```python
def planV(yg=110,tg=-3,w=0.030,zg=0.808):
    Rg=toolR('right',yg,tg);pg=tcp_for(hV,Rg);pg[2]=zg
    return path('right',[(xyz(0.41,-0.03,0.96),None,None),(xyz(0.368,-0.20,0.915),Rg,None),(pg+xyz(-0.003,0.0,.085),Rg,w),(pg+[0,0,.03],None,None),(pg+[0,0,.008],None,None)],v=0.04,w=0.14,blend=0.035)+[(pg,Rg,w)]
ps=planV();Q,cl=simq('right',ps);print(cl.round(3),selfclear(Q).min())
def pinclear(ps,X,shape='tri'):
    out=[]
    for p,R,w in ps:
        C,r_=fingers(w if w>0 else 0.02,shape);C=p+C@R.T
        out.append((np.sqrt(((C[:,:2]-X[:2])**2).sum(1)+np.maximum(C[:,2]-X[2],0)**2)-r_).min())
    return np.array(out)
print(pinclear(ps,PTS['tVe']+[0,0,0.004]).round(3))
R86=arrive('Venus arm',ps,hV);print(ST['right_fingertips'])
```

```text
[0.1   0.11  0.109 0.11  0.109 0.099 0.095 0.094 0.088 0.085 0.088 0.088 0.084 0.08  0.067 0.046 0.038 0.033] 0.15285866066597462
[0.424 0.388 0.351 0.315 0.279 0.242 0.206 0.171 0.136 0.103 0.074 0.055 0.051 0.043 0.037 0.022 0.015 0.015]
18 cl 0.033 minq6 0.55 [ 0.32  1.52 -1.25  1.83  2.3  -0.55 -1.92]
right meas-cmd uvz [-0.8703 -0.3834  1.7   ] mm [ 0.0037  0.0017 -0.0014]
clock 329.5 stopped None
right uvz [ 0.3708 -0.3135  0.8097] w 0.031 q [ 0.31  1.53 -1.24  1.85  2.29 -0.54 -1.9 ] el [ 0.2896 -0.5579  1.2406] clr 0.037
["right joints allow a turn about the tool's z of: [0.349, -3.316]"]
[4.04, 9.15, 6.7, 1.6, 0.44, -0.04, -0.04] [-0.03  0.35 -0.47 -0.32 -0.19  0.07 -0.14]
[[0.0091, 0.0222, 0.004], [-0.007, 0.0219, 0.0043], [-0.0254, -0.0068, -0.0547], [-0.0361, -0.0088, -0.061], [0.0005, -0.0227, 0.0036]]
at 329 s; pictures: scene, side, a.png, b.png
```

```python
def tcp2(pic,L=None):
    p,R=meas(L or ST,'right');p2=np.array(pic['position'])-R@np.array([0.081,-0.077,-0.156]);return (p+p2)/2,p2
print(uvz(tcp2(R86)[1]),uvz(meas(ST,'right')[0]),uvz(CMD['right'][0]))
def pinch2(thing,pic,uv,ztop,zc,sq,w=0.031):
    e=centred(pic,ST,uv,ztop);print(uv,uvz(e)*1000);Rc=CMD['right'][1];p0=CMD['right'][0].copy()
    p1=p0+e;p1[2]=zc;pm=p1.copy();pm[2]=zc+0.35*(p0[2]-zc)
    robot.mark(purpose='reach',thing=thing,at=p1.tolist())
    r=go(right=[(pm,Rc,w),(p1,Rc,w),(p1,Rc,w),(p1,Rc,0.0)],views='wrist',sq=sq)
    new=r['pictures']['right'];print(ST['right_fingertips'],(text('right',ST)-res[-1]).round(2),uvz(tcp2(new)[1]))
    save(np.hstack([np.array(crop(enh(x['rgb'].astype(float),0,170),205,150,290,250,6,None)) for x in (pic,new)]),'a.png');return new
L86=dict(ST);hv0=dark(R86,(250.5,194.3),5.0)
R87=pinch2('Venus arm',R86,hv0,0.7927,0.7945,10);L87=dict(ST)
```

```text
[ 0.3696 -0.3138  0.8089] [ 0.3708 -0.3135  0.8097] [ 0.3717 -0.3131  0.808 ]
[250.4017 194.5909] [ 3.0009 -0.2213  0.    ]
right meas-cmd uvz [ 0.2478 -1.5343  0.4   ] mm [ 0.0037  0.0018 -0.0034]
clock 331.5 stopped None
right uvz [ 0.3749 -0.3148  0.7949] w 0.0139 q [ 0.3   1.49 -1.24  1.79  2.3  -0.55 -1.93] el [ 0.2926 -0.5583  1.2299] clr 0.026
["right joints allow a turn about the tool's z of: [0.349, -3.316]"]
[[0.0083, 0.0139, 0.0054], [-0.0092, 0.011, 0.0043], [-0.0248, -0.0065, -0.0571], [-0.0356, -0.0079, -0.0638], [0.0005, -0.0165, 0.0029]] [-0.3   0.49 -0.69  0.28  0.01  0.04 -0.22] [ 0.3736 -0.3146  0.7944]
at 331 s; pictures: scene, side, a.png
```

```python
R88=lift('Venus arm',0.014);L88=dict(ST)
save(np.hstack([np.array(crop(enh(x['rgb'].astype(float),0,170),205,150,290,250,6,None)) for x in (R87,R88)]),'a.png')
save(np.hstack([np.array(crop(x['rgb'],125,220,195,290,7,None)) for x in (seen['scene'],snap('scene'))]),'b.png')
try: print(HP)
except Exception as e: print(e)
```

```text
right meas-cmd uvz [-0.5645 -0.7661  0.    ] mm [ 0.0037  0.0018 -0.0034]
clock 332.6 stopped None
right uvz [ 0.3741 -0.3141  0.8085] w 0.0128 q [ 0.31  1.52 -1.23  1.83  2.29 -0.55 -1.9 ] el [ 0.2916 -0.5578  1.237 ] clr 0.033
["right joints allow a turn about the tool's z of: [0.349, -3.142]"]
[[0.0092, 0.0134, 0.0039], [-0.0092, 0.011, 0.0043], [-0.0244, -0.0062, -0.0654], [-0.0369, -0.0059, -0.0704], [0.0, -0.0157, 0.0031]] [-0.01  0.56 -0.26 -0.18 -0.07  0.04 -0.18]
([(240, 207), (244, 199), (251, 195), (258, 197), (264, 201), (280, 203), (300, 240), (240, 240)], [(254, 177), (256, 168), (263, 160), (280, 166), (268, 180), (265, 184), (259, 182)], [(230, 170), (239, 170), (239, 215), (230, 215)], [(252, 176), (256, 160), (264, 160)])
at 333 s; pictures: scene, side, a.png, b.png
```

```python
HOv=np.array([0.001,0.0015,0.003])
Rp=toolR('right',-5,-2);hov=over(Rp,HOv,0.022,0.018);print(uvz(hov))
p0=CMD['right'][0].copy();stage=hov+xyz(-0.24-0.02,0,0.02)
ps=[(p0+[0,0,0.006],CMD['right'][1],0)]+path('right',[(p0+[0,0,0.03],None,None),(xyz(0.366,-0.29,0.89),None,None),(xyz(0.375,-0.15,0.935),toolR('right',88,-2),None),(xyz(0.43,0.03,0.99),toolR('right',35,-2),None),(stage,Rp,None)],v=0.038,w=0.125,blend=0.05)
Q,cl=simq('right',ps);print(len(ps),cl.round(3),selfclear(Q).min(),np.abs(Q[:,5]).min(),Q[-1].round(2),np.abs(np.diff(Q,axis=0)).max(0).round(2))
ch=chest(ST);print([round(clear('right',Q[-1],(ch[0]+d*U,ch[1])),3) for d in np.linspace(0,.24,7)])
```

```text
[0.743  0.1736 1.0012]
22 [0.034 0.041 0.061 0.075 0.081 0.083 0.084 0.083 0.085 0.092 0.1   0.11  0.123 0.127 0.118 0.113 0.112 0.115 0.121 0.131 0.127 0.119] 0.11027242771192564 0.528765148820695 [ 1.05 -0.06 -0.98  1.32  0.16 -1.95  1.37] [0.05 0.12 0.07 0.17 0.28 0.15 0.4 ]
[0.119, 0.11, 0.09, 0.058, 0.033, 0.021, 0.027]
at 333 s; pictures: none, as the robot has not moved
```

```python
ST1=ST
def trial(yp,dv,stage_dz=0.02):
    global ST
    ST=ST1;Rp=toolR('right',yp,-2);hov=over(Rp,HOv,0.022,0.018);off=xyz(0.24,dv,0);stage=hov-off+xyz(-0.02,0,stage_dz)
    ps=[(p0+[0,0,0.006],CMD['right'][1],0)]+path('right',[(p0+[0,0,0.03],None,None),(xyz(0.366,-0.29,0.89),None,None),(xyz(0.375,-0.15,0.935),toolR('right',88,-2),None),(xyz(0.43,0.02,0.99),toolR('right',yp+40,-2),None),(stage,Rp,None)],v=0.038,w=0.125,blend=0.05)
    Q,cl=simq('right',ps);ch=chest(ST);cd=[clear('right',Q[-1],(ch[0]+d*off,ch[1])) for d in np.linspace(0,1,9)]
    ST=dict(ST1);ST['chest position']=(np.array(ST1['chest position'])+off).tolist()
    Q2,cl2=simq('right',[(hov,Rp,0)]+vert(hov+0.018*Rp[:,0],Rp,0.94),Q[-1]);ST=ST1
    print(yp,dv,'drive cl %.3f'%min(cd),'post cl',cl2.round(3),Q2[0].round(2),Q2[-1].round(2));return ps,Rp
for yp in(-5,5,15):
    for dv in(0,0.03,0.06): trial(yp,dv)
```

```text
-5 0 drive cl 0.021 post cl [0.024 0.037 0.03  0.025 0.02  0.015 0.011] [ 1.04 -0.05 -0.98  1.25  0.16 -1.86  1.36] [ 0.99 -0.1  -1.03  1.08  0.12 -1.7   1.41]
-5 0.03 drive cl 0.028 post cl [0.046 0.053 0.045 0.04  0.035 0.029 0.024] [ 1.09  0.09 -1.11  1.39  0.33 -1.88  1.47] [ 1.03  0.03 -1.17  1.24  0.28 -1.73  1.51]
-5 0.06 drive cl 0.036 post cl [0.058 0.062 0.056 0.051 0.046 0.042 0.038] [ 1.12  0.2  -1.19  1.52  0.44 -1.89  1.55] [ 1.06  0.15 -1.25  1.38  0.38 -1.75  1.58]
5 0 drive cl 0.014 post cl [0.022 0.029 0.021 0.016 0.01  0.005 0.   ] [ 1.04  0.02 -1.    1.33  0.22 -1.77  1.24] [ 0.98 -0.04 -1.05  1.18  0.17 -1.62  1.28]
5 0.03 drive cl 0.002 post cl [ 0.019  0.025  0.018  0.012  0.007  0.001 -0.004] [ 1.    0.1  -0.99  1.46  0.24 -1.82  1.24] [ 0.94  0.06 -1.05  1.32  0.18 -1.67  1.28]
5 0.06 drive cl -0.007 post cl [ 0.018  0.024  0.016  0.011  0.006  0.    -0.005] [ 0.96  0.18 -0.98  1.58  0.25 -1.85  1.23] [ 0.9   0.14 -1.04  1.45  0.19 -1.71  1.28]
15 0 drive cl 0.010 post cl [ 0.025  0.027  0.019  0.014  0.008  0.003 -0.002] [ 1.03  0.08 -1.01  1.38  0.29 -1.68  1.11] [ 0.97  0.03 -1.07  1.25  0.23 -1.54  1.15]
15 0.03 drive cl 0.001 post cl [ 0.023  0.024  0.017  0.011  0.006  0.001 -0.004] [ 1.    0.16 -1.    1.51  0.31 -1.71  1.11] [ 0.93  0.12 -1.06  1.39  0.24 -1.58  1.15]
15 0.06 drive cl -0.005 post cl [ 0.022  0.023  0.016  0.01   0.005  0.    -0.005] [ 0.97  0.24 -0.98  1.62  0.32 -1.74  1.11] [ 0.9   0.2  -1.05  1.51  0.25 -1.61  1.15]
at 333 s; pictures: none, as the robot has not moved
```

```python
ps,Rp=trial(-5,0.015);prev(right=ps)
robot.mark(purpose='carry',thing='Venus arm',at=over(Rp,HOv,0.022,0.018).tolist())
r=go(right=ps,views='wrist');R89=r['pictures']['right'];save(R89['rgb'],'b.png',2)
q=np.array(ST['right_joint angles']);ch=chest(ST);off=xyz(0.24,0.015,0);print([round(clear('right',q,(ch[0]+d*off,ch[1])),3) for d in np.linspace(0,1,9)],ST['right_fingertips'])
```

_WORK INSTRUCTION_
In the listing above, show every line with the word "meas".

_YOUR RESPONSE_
right meas-cmd uvz [-0.8703 -0.3834  1.7   ] mm [ 0.0037  0.0017 -0.0014]
    p,R=meas(L or ST,'right');p2=np.array(pic['position'])-R@np.array([0.081,-0.077,-0.156]);return (p+p2)/2,p2
print(uvz(tcp2(R86)[1]),uvz(meas(ST,'right')[0]),uvz(CMD['right'][0]))
right meas-cmd uvz [ 0.2478 -1.5343  0.4   ] mm [ 0.0037  0.0018 -0.0034]
right meas-cmd uvz [-0.5645 -0.7661  0.    ] mm [ 0.0037  0.0018 -0.0034]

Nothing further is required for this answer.